El problema principal a mi entender está en los cambios que se produjeron en los años ochenta y noventa en España. Por eso la Barcelona de los 70 es ya solo quimera. Cada vez que se ha pretendido modernizar la cultura se optó por mirar a Estados Unidos y se copiaron sus maneras publicitarias cuando la península debería plantearse un enfoque emancipatorio de nuestros conflictos políticos y culturales, incluido de los que mantenemos con toda América, desde la perspectiva que ofrecen los estudios poscoloniales, que plantean conceptos muy estimulantes. La actividad teórica actual en dos de las grandes zonas poscoloniales, África y el Caribe, son para mí un ejemplo. En los noventa se produjo en España una eclosión de nuevos escritores, que se dio en calificar de “light”; fue una decisión de editores, que en definitiva son quienes eligen qué publican y cómo modelar ideológicamente el mercado. Lo digo desde mi experiencia y como mujer: se promocionó una infantilización de los argumentos, proliferaron como setas escritoras treintañeras y personajes que parecían haberse quedado en la fase anal, para estupor de quienes teníamos otra formación e influencias diferentes del gore o el grungeanglosajón. Decía Walter Benjamin que la moda es una eterna repetición de lo nuevo y que además garantiza que nada cambie en las relaciones sociales. Ese ha sido, según observo, el “proyecto cultural” que ha quedado establecido. En España no hay debate auténtico ni polémica: es teatro; se ha instalado una jerarquización radical que ha provocado una subproletarización infamante de un porcentaje nada desdeñable de los actores de la cultura mientras se publicitan hasta la náusea una pequeña porción de nombres, instalados en la rueda de los prestigios en los años ochenta y noventa, cuando llegó el dinero de Europa que acalló a las elites antaño radicales instalándolas en universidades, organismos de prestigio, periódicos, etc., y que dieron por bueno lo ocurrido porque les benefició.

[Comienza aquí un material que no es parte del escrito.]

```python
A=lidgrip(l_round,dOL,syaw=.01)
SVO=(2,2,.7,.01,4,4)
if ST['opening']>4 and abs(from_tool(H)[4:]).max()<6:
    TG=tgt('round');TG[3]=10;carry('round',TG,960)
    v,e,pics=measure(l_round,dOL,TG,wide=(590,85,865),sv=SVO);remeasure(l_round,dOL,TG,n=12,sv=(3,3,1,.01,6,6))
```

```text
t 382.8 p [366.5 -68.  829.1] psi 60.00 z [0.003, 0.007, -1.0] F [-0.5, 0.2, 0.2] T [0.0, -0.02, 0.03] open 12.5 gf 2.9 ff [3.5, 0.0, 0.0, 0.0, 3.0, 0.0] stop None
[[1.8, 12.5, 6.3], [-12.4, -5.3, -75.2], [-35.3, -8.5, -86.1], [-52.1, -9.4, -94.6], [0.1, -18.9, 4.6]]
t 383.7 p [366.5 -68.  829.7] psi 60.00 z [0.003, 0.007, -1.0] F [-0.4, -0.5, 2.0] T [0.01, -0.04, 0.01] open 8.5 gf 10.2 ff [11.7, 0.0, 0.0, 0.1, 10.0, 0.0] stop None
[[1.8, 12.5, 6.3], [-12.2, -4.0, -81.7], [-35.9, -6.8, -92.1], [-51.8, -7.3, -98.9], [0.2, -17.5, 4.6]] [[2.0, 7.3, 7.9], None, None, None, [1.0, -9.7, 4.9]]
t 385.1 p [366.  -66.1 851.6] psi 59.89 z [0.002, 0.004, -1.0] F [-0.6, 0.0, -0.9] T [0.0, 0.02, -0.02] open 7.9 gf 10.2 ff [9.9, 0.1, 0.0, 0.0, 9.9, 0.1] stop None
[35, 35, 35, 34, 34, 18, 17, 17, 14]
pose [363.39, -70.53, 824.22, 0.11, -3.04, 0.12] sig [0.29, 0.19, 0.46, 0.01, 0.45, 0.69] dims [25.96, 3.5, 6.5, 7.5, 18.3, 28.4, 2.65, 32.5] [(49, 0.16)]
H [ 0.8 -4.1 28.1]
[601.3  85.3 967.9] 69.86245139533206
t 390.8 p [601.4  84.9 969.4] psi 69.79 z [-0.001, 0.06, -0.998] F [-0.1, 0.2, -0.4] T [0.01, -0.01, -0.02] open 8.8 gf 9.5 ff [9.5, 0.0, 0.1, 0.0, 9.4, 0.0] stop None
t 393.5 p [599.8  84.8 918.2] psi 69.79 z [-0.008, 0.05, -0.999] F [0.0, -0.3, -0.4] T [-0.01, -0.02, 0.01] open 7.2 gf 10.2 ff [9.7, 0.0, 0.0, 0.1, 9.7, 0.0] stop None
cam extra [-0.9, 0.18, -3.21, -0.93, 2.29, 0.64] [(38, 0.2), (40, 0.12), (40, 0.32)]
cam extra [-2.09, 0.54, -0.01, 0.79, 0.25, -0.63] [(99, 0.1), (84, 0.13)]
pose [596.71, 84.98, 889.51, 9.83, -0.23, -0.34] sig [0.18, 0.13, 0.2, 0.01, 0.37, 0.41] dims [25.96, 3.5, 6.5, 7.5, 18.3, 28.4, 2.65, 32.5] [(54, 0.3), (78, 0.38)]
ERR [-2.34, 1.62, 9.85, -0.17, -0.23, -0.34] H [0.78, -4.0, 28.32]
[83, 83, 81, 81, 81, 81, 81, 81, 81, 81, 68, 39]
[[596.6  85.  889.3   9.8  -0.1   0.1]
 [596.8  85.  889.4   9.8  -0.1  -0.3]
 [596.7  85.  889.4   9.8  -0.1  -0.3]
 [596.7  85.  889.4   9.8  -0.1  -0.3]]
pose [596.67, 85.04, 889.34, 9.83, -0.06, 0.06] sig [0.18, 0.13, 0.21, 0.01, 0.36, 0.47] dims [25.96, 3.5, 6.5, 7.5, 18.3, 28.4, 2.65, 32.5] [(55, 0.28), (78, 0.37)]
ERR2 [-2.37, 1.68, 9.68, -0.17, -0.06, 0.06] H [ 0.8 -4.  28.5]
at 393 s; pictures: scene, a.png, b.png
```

En España hay grupos editoriales que favorecen el plagio, que premian libros escritos por un grupo de profesionales para provocar algún revuelo mediático, hay editores y agentes literarios que chanchullean con el ministerio de Cultura (o el nombre que actualmente ostente) por ciertos beneficios exclusivamente comerciales, hay agentes editoriales que persiguen repetir el pelotazo editorial equivalente al último de Estados Unidos y sacrifican a escritores literarios, hay escasez de becas para la creación, hay críticos que son, estrictamente hablando, publicistas de sus intereses y de los de sus amigos y que no tienen un solo volumen publicado de teoría crítica –las recopilaciones de reseñas no son teoría literaria—, pero sí poder para hundir carreras y reputaciones; el acoso sexual y la difamación pasan impunemente como males menores o necesarios dentro de una carrera profesional porque en conjunto hoy pervive el sálvese quien pueda y lo mal que esté el otro deja hueco al que quiera instalarse. Por eso, una lista estrambótica como la publicada por El País me parece el síntoma de un problema mayor, estrictamente español, y que ese problema, de numerosas facetas, es el que no se quiere abordar y, sobre todo, no quieren abordar los traductores ni los escritores e intelectuales españoles.